Finding a Lipschitz Continuous function in $D=[-1,1]$ that is not differentiable at all points in D The problem is to find a Lipschitz Continuous function in $D=[-1,1]$ that is not differentiable at all points in D.
To tackle this, I have considered functions I know to not be differentiable at certain points on $[-1,1]$, such as $f(x)=|x|$ which is non differentiable at $x=0$, and $f(x)=x^\frac{1}{3}$ whose derivative is infinite at $x=0$. However as I found that neither of these functions are Lipschitz in [-1,1]. 
There must be a more logical way to approach this task. Any ideas are appreciated thanks
Edit - as Uzman pointed out in the comments, the problem may infact be to find a function that is "not differentiable at all points" in $[-1,1]$, as opposed to the condition I used.

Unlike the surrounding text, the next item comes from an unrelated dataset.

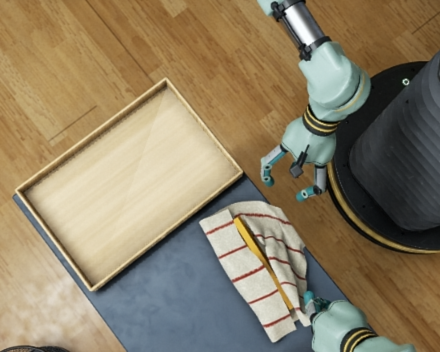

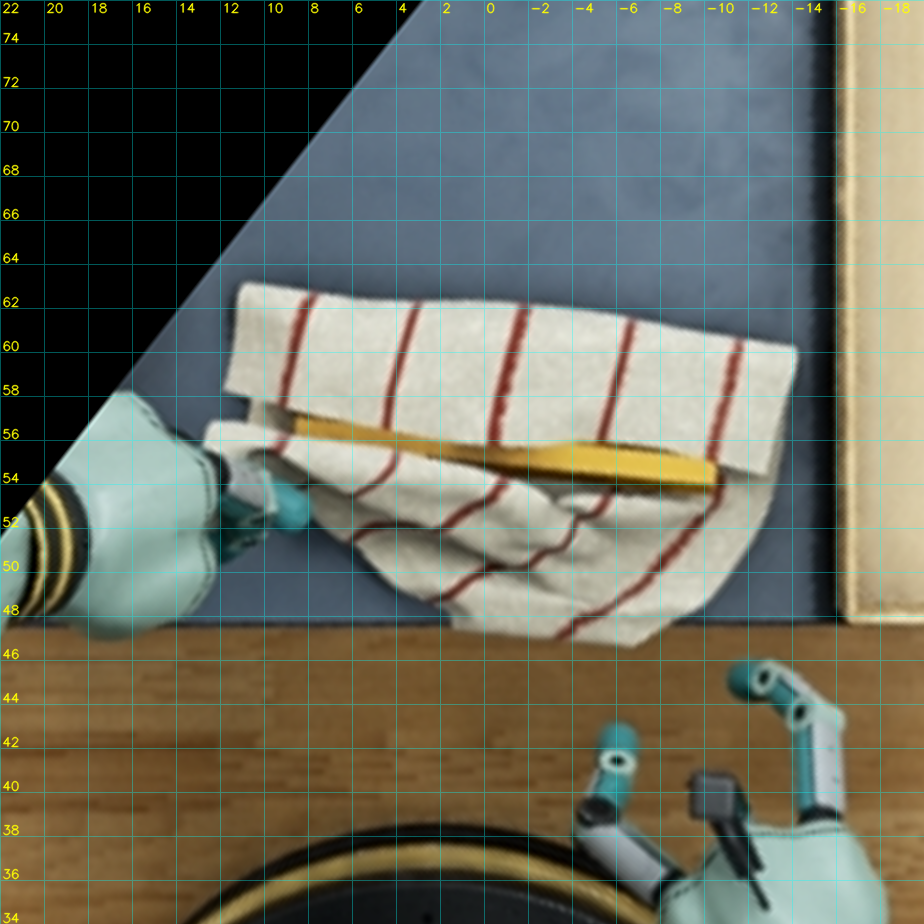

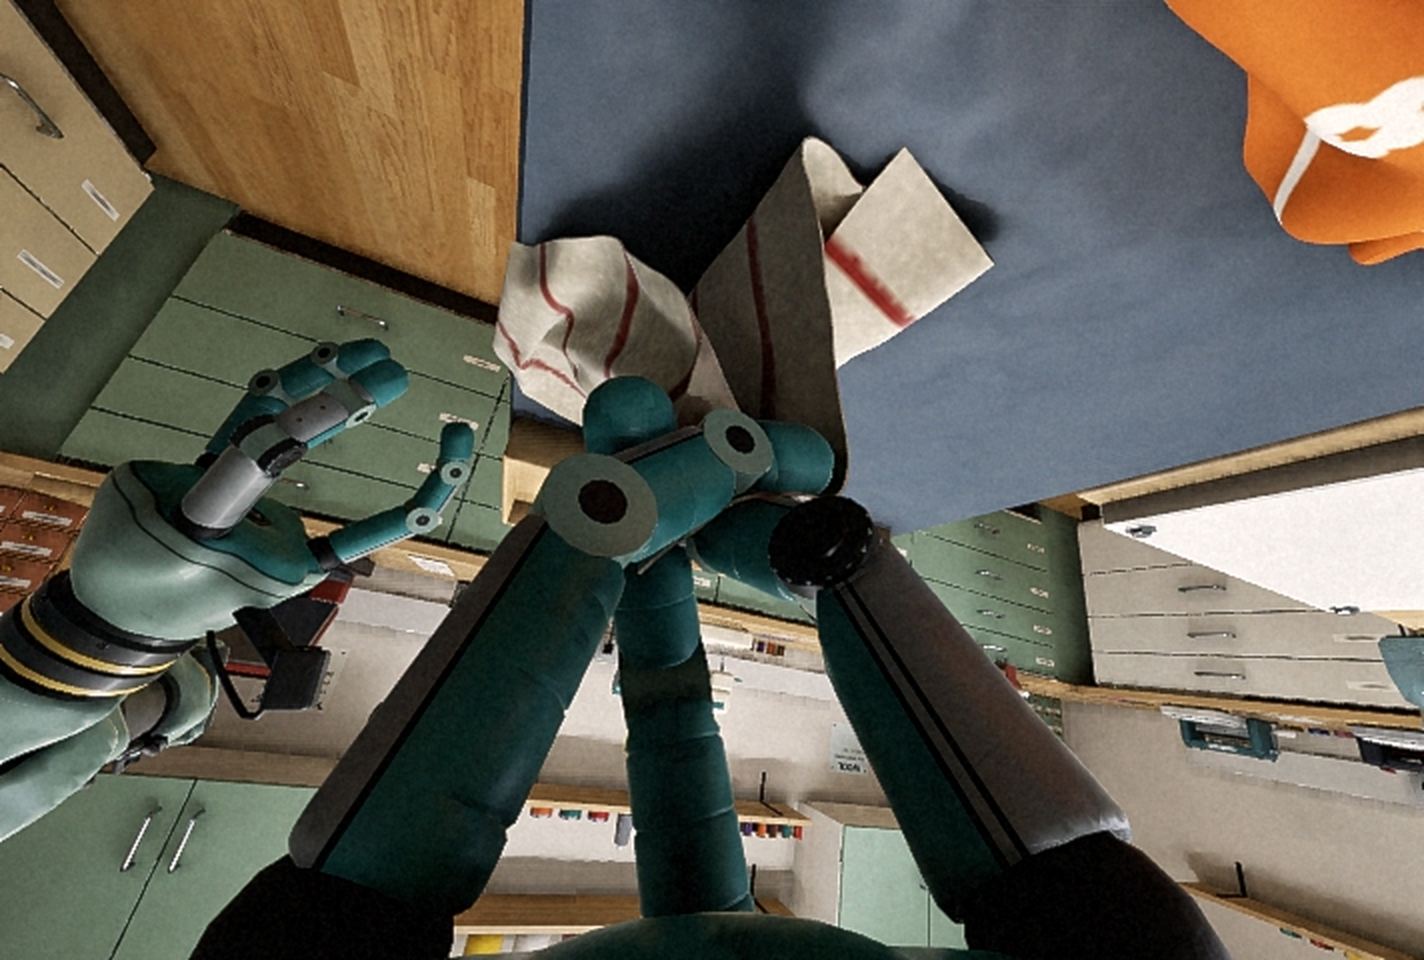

 A: I think you're wrong about $f(x)=|x|$ not being Lipschitz on [-1,1]. If you take K =1 as the constant and use the reverse triangle inequality and let $epsilon$ = $delta$ in the limit computation: 
$$|x|-|y| < = |x-y|$$ 
I think you'll find $f(x)=|x|$ is indeed Lipschitz on all the reals and not differentiable on the entire domain. In fact, in metric spaces, this function is the usual metric in R and we know that's Lipschitz. (Try and prove it!)  So I think this'll satisfy your problem. 
As an alternative,did you try and take a composition of a Lipschitz function and  $f(x)=|x|$ ? That might work. For example, let's try $g(x)=sin(|x|)$. We know that sin x is a Lipschitz continuous function because its derivative, the cosine function, is bounded above by 1 in absolute value. Try it,it'll work.  
A: By Rademacher's theorem, every Lipschitz function from $[-1,1]$ into the real line (or more generally, an Euclidean space) is differentiable at almost every point (with respect to the Lebesgue measure) so your question has negative answer.